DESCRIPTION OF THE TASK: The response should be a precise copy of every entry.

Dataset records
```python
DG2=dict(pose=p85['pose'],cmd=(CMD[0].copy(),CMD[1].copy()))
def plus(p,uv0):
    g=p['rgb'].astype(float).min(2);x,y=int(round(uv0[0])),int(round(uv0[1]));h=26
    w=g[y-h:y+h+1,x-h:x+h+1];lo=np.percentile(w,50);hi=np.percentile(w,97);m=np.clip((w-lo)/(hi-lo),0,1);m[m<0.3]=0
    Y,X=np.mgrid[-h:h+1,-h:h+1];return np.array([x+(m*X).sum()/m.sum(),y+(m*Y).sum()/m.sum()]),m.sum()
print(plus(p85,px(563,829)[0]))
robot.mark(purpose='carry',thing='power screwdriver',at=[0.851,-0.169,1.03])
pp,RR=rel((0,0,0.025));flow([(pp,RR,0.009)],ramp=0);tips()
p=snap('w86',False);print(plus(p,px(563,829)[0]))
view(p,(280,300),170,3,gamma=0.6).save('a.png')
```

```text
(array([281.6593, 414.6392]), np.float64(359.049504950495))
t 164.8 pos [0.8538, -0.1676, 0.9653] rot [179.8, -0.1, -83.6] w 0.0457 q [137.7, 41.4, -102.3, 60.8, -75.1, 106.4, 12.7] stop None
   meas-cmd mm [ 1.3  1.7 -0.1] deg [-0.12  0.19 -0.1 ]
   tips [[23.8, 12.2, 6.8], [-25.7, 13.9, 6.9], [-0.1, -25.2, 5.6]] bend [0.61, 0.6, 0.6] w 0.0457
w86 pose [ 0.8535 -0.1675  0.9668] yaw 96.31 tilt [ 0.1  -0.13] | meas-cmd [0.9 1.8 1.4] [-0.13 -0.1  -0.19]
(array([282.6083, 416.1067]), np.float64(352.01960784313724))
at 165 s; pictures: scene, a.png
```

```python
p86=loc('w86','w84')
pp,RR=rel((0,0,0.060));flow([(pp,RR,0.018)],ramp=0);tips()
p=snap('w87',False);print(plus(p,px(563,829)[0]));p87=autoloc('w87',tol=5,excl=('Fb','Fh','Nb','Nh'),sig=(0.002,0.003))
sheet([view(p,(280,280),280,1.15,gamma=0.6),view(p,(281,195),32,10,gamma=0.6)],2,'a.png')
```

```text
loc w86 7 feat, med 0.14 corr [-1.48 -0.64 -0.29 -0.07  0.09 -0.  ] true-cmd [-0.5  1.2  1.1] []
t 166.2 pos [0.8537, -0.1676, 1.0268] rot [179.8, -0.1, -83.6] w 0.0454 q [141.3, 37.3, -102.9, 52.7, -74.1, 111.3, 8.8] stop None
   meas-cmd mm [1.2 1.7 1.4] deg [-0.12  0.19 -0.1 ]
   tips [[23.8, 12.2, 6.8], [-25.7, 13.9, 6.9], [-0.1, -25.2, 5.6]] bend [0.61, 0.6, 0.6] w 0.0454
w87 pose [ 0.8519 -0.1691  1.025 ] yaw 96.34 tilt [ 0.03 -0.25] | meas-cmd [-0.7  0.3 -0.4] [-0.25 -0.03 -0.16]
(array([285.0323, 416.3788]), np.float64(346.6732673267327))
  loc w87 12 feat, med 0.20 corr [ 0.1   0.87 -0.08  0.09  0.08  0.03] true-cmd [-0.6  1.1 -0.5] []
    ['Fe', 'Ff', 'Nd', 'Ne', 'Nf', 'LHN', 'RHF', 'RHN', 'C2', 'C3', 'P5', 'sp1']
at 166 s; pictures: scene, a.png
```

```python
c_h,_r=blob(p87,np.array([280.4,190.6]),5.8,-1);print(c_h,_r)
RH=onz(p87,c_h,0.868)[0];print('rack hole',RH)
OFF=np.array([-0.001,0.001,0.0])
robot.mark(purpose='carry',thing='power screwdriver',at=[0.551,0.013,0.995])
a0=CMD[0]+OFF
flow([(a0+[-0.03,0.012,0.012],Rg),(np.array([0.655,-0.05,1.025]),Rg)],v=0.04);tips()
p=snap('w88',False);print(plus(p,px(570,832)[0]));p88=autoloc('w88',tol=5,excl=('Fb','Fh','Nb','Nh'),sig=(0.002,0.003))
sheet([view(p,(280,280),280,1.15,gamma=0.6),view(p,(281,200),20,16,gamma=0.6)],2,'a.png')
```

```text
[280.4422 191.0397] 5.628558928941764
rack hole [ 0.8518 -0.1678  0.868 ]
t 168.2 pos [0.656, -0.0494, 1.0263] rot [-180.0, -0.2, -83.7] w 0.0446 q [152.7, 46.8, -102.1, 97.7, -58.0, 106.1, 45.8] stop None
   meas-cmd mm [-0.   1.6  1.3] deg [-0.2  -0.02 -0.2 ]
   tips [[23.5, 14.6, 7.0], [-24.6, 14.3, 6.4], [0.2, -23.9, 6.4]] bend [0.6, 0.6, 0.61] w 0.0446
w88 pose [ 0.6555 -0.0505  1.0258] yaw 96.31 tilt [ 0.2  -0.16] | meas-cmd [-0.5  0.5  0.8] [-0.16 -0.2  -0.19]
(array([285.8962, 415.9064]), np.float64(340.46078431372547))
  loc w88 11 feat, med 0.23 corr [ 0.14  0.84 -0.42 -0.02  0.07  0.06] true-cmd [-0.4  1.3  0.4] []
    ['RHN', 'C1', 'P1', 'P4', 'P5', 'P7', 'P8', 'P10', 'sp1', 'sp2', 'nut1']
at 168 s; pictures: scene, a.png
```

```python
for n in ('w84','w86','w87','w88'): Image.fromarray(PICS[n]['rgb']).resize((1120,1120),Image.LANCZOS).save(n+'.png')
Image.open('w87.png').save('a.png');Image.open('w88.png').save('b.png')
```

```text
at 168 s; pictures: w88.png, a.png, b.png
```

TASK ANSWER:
```python
DG2=dict(pose=p85['pose'],cmd=(CMD[0].copy(),CMD[1].copy()))
def plus(p,uv0):
    g=p['rgb'].astype(float).min(2);x,y=int(round(uv0[0])),int(round(uv0[1]));h=26
    w=g[y-h:y+h+1,x-h:x+h+1];lo=np.percentile(w,50);hi=np.percentile(w,97);m=np.clip((w-lo)/(hi-lo),0,1);m[m<0.3]=0
    Y,X=np.mgrid[-h:h+1,-h:h+1];return np.array([x+(m*X).sum()/m.sum(),y+(m*Y).sum()/m.sum()]),m.sum()
print(plus(p85,px(563,829)[0]))
robot.mark(purpose='carry',thing='power screwdriver',at=[0.851,-0.169,1.03])
pp,RR=rel((0,0,0.025));flow([(pp,RR,0.009)],ramp=0);tips()
p=snap('w86',False);print(plus(p,px(563,829)[0]))
view(p,(280,300),170,3,gamma=0.6).save('a.png')
```

```text
(array([281.6593, 414.6392]), np.float64(359.049504950495))
t 164.8 pos [0.8538, -0.1676, 0.9653] rot [179.8, -0.1, -83.6] w 0.0457 q [137.7, 41.4, -102.3, 60.8, -75.1, 106.4, 12.7] stop None
   meas-cmd mm [ 1.3  1.7 -0.1] deg [-0.12  0.19 -0.1 ]
   tips [[23.8, 12.2, 6.8], [-25.7, 13.9, 6.9], [-0.1, -25.2, 5.6]] bend [0.61, 0.6, 0.6] w 0.0457
w86 pose [ 0.8535 -0.1675  0.9668] yaw 96.31 tilt [ 0.1  -0.13] | meas-cmd [0.9 1.8 1.4] [-0.13 -0.1  -0.19]
(array([282.6083, 416.1067]), np.float64(352.01960784313724))
at 165 s; pictures: scene, a.png
```

```python
p86=loc('w86','w84')
pp,RR=rel((0,0,0.060));flow([(pp,RR,0.018)],ramp=0);tips()
p=snap('w87',False);print(plus(p,px(563,829)[0]));p87=autoloc('w87',tol=5,excl=('Fb','Fh','Nb','Nh'),sig=(0.002,0.003))
sheet([view(p,(280,280),280,1.15,gamma=0.6),view(p,(281,195),32,10,gamma=0.6)],2,'a.png')
```

```text
loc w86 7 feat, med 0.14 corr [-1.48 -0.64 -0.29 -0.07  0.09 -0.  ] true-cmd [-0.5  1.2  1.1] []
t 166.2 pos [0.8537, -0.1676, 1.0268] rot [179.8, -0.1, -83.6] w 0.0454 q [141.3, 37.3, -102.9, 52.7, -74.1, 111.3, 8.8] stop None
   meas-cmd mm [1.2 1.7 1.4] deg [-0.12  0.19 -0.1 ]
   tips [[23.8, 12.2, 6.8], [-25.7, 13.9, 6.9], [-0.1, -25.2, 5.6]] bend [0.61, 0.6, 0.6] w 0.0454
w87 pose [ 0.8519 -0.1691  1.025 ] yaw 96.34 tilt [ 0.03 -0.25] | meas-cmd [-0.7  0.3 -0.4] [-0.25 -0.03 -0.16]
(array([285.0323, 416.3788]), np.float64(346.6732673267327))
  loc w87 12 feat, med 0.20 corr [ 0.1   0.87 -0.08  0.09  0.08  0.03] true-cmd [-0.6  1.1 -0.5] []
    ['Fe', 'Ff', 'Nd', 'Ne', 'Nf', 'LHN', 'RHF', 'RHN', 'C2', 'C3', 'P5', 'sp1']
at 166 s; pictures: scene, a.png
```

```python
c_h,_r=blob(p87,np.array([280.4,190.6]),5.8,-1);print(c_h,_r)
RH=onz(p87,c_h,0.868)[0];print('rack hole',RH)
OFF=np.array([-0.001,0.001,0.0])
robot.mark(purpose='carry',thing='power screwdriver',at=[0.551,0.013,0.995])
a0=CMD[0]+OFF
flow([(a0+[-0.03,0.012,0.012],Rg),(np.array([0.655,-0.05,1.025]),Rg)],v=0.04);tips()
p=snap('w88',False);print(plus(p,px(570,832)[0]));p88=autoloc('w88',tol=5,excl=('Fb','Fh','Nb','Nh'),sig=(0.002,0.003))
sheet([view(p,(280,280),280,1.15,gamma=0.6),view(p,(281,200),20,16,gamma=0.6)],2,'a.png')
```

```text
[280.4422 191.0397] 5.628558928941764
rack hole [ 0.8518 -0.1678  0.868 ]
t 168.2 pos [0.656, -0.0494, 1.0263] rot [-180.0, -0.2, -83.7] w 0.0446 q [152.7, 46.8, -102.1, 97.7, -58.0, 106.1, 45.8] stop None
   meas-cmd mm [-0.   1.6  1.3] deg [-0.2  -0.02 -0.2 ]
   tips [[23.5, 14.6, 7.0], [-24.6, 14.3, 6.4], [0.2, -23.9, 6.4]] bend [0.6, 0.6, 0.61] w 0.0446
w88 pose [ 0.6555 -0.0505  1.0258] yaw 96.31 tilt [ 0.2  -0.16] | meas-cmd [-0.5  0.5  0.8] [-0.16 -0.2  -0.19]
(array([285.8962, 415.9064]), np.float64(340.46078431372547))
  loc w88 11 feat, med 0.23 corr [ 0.14  0.84 -0.42 -0.02  0.07  0.06] true-cmd [-0.4  1.3  0.4] []
    ['RHN', 'C1', 'P1', 'P4', 'P5', 'P7', 'P8', 'P10', 'sp1', 'sp2', 'nut1']
at 168 s; pictures: scene, a.png
```

```python
for n in ('w84','w86','w87','w88'): Image.fromarray(PICS[n]['rgb']).resize((1120,1120),Image.LANCZOS).save(n+'.png')
Image.open('w87.png').save('a.png');Image.open('w88.png').save('b.png')
```

```text
at 168 s; pictures: w88.png, a.png, b.png
```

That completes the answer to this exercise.